June 26, 2017 at 5:32 pm #155186AnonymousGuestDear Lisa:
Do you believe that I hate you? That I want to hurt you?
anita
June 27, 2017 at 2:16 am #155210LisaParticipantNo Anita, I am talking about someone I have to interact with on a daily basis. Someone I thought I could talk to and who understood. Someone else I thought I could trust was involved as well…but the first person was someone I thought actually understood. A man, a helper, and money overpowered any faith in me. I should have known better.
June 27, 2017 at 5:24 am #155222AnonymousGuestDear Lisa:
I feel sad that you are devastated, disappointed. I am very intrigued by your story, as you told it on this thread, have been intrigued from the beginning. The way you write, for example: “I am a writer who doesn’t write, an artist who doesn’t paint” (quote from my memory). I spent time on it, re-writing, but something eludes me. Something to help me understand the being hated core belief you have, being punished. I will re-read your accounts from before and come back to your thread soon enough, today.
anita
June 27, 2017 at 9:03 am #155254AnonymousGuestDear Lisa:
Correction, regarding the quote above. The correct quote is: “I am an artist who doesn’t draw and a writer who doesn’t write”- beautiful writing by a writer who does write, I say.
June 23, you wrote: “Everything I grew up with though tells me not to (get help). I work no matter what. Injury…deal with it, weather, ice, snow, get through it, no bus fare…walk to work. It’s what I was taught at home… you either swim or you sink. I need help but I never learned how to accept help… No one in that family could get help. Their idea of strong was to go out and do it no matter what hurt you are dealing with. Favoured was acting like hurt didn’t affect you at all…”
As a child, you learned what you were taught. You were eager to be a good girl, to please and win approval, and so you were the best pupil you could be. You naturally took in what you learned as the truth and lived it best you could.
You were taught that feeling hurt is unacceptable, that you should ignore it, not mention it, act as if you are not hurt. You were taught that being strong means to not feel hurt or not to express hurt, that being strong meant to go out and DO, swim, stay afloat, as if there no hurt.
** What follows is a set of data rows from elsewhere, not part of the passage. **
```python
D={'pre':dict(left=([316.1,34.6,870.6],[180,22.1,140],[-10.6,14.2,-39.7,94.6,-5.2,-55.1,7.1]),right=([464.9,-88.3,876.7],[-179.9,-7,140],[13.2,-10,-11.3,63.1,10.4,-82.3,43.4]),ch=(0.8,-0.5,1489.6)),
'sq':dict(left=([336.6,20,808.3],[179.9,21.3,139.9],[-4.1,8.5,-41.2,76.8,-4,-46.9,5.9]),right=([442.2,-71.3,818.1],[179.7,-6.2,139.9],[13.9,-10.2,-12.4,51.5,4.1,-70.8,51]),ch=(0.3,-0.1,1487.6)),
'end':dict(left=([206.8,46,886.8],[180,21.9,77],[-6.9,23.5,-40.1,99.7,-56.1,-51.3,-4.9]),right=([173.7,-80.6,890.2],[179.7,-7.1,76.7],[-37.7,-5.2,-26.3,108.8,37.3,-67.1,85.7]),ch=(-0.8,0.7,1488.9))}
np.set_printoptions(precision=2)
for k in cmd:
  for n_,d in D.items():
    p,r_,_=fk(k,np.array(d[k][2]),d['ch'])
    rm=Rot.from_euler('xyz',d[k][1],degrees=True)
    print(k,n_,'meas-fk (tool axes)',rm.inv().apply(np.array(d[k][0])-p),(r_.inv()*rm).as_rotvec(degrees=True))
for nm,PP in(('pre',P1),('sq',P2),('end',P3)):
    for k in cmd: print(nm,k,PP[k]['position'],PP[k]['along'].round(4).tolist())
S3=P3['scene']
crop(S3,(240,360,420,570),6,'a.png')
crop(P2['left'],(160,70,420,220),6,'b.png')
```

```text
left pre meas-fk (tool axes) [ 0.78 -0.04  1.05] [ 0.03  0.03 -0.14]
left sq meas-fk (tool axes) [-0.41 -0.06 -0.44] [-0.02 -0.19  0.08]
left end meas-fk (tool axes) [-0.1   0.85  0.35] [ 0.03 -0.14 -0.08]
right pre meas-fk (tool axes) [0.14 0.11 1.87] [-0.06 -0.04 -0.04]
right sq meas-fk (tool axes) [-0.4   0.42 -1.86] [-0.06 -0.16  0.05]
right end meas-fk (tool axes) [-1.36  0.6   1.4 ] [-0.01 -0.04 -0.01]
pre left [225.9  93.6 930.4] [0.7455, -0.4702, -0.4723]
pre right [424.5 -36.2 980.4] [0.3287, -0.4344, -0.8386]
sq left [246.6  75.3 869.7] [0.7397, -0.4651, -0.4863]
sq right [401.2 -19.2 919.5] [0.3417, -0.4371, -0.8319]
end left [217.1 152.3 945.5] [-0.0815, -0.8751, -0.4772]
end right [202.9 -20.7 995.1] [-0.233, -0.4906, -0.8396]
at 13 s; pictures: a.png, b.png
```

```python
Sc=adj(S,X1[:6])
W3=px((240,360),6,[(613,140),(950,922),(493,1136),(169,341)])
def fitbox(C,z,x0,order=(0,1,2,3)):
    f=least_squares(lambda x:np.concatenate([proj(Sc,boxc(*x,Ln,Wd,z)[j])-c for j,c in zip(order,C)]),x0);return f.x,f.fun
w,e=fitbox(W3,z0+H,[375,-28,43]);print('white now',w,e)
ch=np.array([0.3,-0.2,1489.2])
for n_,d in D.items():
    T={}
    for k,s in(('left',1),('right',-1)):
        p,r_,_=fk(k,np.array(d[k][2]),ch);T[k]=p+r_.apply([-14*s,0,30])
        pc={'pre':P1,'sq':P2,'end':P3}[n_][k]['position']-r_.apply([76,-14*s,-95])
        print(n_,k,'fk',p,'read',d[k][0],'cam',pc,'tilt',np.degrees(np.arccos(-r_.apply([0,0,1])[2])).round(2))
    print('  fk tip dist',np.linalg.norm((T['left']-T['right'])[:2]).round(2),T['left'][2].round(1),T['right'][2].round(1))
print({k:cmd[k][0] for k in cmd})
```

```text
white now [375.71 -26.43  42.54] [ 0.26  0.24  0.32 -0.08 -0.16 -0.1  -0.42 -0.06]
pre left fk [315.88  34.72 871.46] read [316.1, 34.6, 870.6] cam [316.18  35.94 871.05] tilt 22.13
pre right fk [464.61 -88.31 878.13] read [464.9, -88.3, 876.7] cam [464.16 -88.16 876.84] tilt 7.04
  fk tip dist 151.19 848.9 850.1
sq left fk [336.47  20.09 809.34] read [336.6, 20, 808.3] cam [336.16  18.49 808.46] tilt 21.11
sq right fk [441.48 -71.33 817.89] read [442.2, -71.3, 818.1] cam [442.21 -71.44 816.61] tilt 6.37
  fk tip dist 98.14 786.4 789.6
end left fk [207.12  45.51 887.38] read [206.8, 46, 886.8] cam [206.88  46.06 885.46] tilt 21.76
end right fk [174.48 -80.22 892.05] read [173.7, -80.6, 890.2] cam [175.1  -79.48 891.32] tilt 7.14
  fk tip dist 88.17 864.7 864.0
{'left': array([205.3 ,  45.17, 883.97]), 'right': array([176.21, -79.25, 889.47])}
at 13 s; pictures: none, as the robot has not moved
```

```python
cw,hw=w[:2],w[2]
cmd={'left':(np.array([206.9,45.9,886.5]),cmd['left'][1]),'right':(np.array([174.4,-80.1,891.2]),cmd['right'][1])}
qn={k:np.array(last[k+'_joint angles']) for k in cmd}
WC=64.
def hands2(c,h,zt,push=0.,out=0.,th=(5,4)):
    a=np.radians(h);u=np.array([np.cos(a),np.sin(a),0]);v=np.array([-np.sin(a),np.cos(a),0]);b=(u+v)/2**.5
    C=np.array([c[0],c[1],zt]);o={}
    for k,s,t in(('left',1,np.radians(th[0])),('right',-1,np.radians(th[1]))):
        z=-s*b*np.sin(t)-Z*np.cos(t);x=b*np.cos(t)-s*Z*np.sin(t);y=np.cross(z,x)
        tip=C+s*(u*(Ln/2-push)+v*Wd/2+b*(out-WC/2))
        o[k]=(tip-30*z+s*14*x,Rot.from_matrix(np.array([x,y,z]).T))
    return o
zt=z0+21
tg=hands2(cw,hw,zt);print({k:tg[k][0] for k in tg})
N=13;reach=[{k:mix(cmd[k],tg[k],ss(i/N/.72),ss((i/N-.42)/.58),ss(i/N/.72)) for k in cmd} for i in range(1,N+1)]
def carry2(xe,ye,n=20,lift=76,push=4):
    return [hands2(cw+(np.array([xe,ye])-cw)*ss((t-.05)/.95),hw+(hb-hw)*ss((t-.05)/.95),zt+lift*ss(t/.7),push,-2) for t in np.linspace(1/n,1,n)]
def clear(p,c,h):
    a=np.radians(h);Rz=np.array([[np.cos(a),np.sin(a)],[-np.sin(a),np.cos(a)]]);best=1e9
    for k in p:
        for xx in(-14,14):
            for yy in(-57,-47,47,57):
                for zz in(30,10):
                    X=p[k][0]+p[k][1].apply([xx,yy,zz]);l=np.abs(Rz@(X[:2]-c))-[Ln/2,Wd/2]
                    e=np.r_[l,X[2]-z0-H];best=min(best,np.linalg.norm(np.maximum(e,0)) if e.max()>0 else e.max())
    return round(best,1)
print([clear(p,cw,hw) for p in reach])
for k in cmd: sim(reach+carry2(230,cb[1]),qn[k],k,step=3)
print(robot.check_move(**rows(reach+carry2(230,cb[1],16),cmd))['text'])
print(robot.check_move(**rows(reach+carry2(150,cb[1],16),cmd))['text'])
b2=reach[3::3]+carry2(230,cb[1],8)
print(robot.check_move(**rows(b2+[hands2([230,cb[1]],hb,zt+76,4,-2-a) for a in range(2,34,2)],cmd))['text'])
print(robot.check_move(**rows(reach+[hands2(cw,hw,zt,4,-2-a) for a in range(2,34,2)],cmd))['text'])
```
You were taught that to be strong means to not ask for help.
In reality, people do need help, a whole lot of help as children, and otherwise, we need help throughout our lives. Babies in nature need help, otherwise they will not survive. Children need help too. As aduts we need help as well because we are born to be social animals, to live in groups, like other social animals in nature. Living in a social group means helping and being helped. So not asking for help is incongruent with reality.
In reality, being strong is feeling hurt because we are born to feel hurt when we are hurt. It is in our nature. If feeling hurt means weakness, then everyone is weak. Being strong is noticing when we feel hurt and then taking effective action to operate more effectively and to protect ourselves from further hurt. It is the wrong teaching to ignore hurt because when you do, and then operate as if you are not hurt, you don’t learn and you don’t know what it is that is hurting you and you don’t learn how to operate more effectively and how to protect yourself from future hurt. Instead you keep “work(ing) no matter what. Injury…deal with it, weather, ice, snow, get through it, no bus fare…walk to work..”
It is similar to this: you twist your foot and it hurts a lot to walk. Congruent with reality would be to rest your foot, ice it, support it, elevate it so it can heal, use crutches… and gradually, walk just a little, increase over time, until full recovery. What you were taught is this- twisted your ankle? Don’t feel the pain and don’t talk about it, just keep walking like before, through the pain- you either walk or you fall, so walk! As a result of the latter teaching, your foot never heals. It keeps hurting and hurting.. and hurting.
There is more I can write, but I need your thoughts and feelings about what I wrote here so far, in this post.
anita
June 27, 2017 at 10:36 am #155290LisaParticipantAnita thank you, I will be able to post tonight in a little over 5 hours. I will also answer a post from a little while ago from another member.
June 27, 2017 at 3:36 pm #155334LisaParticipantThe first part you wrote reminded me for some reason when I was on a ride when I was a little girl although I am not sure why. This memory has stuck with me. When I was on the ride I couldn’t figure out how to control the car everyone was yelling instructions. Someone bumped into me with their car and I just ignored the fact that I couldn’t operate the car and just laughed. I remember looking over at my grandmother and she just rolled her eyes. I remember feeling a little embarrased.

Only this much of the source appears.